Here is why those four groups are in need of greater life insurance protection and some reasons they may be under-protected now:

Unmarried parents

According to the research by Genworth, nearly 60 percent of unmarried mothers and almost 70 percent of unmarried fathers are without life insurance, compared to their married counterparts at 43 and 34 percent, respectively. Even among respondents with steady incomes, unmarried parents lacked appropriate life insurance coverage. According to the study, 60 percent of unmarried fathers who made between $50,000 and $250,000 didn’t have any life insurance coverage, whereas just over 25 percent of married fathers earning similar salaries reported not having insurance. However, the gap was slightly smaller when it came to mothers earning the same amount. The study found that 46 percent of unmarried mothers lacked life insurance, versus 37 percent of married mothers.

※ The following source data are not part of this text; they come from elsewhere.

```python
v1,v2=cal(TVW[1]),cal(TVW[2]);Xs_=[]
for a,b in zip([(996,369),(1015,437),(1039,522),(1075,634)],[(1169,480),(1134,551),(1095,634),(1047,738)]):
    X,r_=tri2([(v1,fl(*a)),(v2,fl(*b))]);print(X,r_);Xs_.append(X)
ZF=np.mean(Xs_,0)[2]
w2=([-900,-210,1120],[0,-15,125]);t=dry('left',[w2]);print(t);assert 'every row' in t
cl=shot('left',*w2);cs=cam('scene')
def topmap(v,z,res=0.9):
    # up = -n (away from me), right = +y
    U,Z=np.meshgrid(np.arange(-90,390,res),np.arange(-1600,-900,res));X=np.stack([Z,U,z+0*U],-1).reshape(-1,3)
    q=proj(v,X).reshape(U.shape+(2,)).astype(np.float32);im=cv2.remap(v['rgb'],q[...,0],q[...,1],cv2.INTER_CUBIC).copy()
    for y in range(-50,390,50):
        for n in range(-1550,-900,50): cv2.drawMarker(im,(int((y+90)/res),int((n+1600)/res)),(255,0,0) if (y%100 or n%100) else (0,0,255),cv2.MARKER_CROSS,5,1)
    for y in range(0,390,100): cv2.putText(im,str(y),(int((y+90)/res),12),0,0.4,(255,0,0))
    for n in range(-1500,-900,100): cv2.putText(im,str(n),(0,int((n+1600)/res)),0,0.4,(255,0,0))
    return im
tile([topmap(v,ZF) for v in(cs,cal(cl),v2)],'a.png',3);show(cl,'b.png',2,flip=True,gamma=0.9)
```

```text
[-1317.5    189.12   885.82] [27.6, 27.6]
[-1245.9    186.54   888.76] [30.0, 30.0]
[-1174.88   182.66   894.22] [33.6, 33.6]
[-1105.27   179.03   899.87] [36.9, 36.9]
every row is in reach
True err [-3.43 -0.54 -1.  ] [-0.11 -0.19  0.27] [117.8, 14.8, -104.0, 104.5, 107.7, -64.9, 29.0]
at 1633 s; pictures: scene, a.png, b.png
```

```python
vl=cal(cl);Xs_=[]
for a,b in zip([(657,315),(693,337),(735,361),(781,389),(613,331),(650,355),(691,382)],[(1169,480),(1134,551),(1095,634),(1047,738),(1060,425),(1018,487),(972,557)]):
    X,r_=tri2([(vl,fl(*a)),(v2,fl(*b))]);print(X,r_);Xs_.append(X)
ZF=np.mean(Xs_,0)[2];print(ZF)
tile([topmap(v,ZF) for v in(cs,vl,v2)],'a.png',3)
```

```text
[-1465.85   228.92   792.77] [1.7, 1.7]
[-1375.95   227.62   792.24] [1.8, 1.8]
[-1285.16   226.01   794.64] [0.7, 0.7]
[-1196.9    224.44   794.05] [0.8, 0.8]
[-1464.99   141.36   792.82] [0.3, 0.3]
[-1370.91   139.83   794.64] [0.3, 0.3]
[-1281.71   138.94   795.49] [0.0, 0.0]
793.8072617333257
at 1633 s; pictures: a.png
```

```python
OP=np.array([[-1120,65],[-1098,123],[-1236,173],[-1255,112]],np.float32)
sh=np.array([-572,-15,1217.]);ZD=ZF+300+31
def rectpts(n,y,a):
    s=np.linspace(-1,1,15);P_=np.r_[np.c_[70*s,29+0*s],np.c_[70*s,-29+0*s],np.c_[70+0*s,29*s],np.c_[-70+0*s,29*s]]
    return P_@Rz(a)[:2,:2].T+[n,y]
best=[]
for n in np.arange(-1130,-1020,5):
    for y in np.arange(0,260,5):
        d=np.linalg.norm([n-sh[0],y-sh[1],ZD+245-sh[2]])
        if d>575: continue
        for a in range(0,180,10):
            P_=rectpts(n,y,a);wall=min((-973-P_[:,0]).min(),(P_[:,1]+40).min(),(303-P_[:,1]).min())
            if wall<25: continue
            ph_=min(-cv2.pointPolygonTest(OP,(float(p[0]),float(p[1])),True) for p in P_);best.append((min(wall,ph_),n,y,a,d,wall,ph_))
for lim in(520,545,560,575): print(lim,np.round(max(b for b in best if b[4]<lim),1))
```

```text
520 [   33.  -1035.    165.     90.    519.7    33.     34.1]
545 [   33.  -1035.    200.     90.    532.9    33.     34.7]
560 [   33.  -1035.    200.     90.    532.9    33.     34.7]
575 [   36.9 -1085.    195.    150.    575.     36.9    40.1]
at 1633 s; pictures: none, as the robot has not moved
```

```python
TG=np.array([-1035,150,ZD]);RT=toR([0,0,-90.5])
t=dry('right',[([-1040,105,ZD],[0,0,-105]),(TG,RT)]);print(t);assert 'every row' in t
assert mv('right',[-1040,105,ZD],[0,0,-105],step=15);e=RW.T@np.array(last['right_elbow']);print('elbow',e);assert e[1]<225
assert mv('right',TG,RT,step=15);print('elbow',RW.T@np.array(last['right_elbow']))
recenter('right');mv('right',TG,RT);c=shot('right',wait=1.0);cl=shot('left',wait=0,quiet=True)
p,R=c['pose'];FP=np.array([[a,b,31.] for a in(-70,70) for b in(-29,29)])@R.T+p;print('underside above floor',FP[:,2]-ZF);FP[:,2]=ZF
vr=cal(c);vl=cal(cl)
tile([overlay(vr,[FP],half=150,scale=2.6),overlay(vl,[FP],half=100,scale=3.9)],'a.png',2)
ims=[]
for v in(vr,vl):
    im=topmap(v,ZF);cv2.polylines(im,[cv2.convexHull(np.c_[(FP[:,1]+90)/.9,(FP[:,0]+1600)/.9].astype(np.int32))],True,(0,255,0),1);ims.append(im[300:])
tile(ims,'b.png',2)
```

There is some obvious cause for concern when it comes to a lack of life insurance for unmarried parents. If the unmarried parent is the sole provider for his or her children, an unexpected death would be devastating. For this reason, you should be sure to explain the benefits of taking out a life insurance policy to your unmarried clients and note the serious consequences of going uninsured.

Large families

For parents of large families – especially those with low incomes – money is often stretched thin. Many see life insurance as a luxury that can be skipped in favor of funneling money toward what are viewed as immediate necessities. Of course, keeping a roof over their families heads and food on the table are essential, but it’s important for these families to consider the effect of losing either one parent’s income or the care that a stay-at-home parent provides. Would the family be able to stay in their home without that money coming in or if they had to pay for child care? If the answer is no, they need to seriously consider a life insurance policy. Even for high net worth individuals, the prospect sending multiple children through college may be too much with the loss of an income may be unattainable.


Across the board, women tend to be underinsured, especially when compared to their male counterparts. According to the Genworth study, the gap between married mothers and married fathers who lack life insurance is about 9 percentage points. Those married mothers who do have insurance tend to have significantly less than married fathers to the tune of nearly $50,000. Even high net worth women aren’t keeping up with men when it comes to life insurance policies. According to research from LIMRA, women with $100,000 or more in annual income are less likely to have life insurance than men earning similar amounts.

Whether they are the sole financial provider of their family, contributing to a dual income household or staying at home to raise kids, women need to understand the value they contribute to their family and the hole they would leave behind in the event of an unexpected death.

Those with common health problems

While the rates for life insurance may be higher for those with a preexisting condition, there’s a good reason for it. These people are at a higher risk of dying unexpectedly and, therefore, need to be sure they properly protect their families. It’s also important that those with common health problems are not precluded from getting coverage. For example, of those with high cholesterol, just over a third said they were uninsured. However, when it comes to those with asthma, fewer than half have life insurance.

As a life insurance agent, you should be sure your clients understand the importance of protecting their family should anything happen to them – whether it’s due to a preexisting condition or unexpected accident – and how having a solid life insurance plan can protect themselves and those they love.